In EV News: No Plaid+ From Tesla, Self-Driving Cars
Just last week, a new Tesla Inc. (NASDAQ: TSLA) Model S Plaid ran a record-breaking time of 9.247 seconds, reaching a top speed of 152 mph. The car is being launched later this week, and a follow-on version, the Model S Plaid+, was supposed to be ready for delivery by the middle of next year.
The major difference between the Plaid and the Plaid+ was the range on a single charge. The Plaid version is expected to have a range of 390 miles, while the Plaid+ was planned to have a range of 520 miles. On Sunday, Tesla’s CEO canceled the Plaid+.
In a statement to Electrek, Musk clarified the reason for the cancellation:
What we are seeing is that once you have a range above 400 miles, more range doesn’t really matter. There are essentially zero trips above 400 miles where the driver doesn’t need to stop for restroom, food, coffee, etc. anyway.

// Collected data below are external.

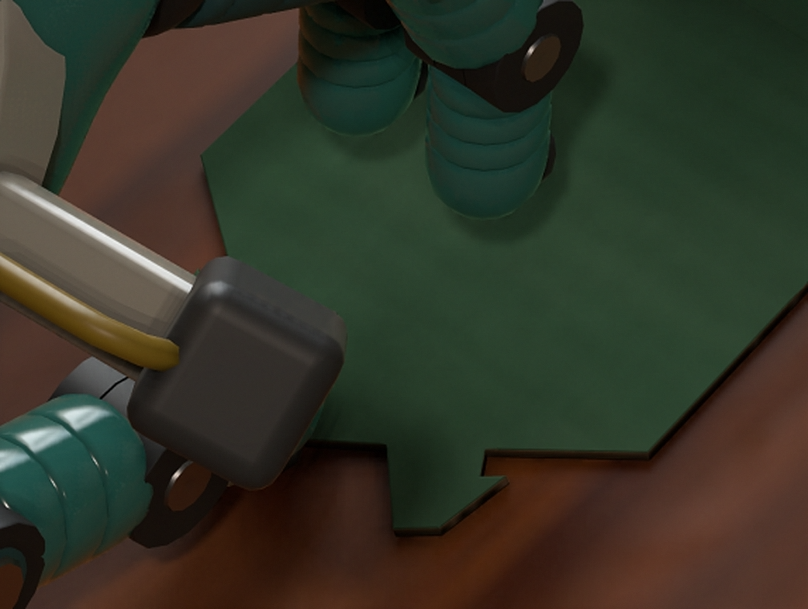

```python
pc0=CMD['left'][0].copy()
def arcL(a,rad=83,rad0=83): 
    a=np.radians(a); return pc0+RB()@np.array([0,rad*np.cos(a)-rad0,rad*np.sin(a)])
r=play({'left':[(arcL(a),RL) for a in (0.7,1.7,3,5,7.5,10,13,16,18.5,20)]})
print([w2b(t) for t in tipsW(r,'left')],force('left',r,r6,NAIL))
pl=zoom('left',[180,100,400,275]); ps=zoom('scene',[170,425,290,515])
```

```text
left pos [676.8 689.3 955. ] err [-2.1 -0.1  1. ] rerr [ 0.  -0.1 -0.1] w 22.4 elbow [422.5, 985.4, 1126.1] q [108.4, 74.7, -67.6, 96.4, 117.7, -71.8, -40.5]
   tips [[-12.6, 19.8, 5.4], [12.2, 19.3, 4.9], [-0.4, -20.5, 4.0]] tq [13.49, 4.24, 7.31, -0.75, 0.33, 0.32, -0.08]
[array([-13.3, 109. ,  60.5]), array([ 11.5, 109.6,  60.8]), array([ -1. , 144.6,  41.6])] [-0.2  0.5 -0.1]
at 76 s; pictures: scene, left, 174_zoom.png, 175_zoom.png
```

That may be Musk’s point of view, but it is not one likely shared by Lucid Motors and Churchill Capital Corp IV (NYSE: CCIV). Churchill and Lucid have agreed to a reverse merger that will take Lucid public later this year. The deal, announced in February, would value Lucid at around $24 billion and generate $4.4 billion in net proceeds to the EV maker.
The company’s first vehicle, the Lucid Air, is said to have a single-charge range of around 520 miles.
While Musk is likely correct that 400 miles is plenty of range in most circumstances, Electrek notes other considerations like cold climates that reduce battery range and the “psychological barrier” of a 500-mile range.
Over the weekend, the Wall Street Journal published a story on fully autonomous vehicles suggesting that a car without a steering wheel may never make it to a showroom floor. Elon Musk’s prediction that an autonomous Tesla robotaxi would be available by 2020 has not proven to be true. Recently, Musk changed his tune.
In order for a fully autonomous vehicle to drive like a human, Wall Street Journal writer Christopher Mims says, “researchers have to create AI [artificial intelligence] on par with [a human].” No one knows how to do that.
What good technologists do know how to do is manage expectations by showing off self-driving vehicles in limited test environments where weather conditions are ideal. Then the definition of “autonomous” gets a rewrite, too.
Mims cites Mary Cummings, professor of computer science and director of the Humans and Autonomy Lab at Duke University, who has created a reasoning taxonomy based on the behaviors needed to learn, whether human or machine. The lowest level is skill-based (keep the car in its lane), followed by rules-based (stop at a Stop sign), knowledge-based (is a partially covered Stop sign still a Stop sign?), and expert-based (how to put all of a human’s knowledge and experience to use to escape a tricky situation.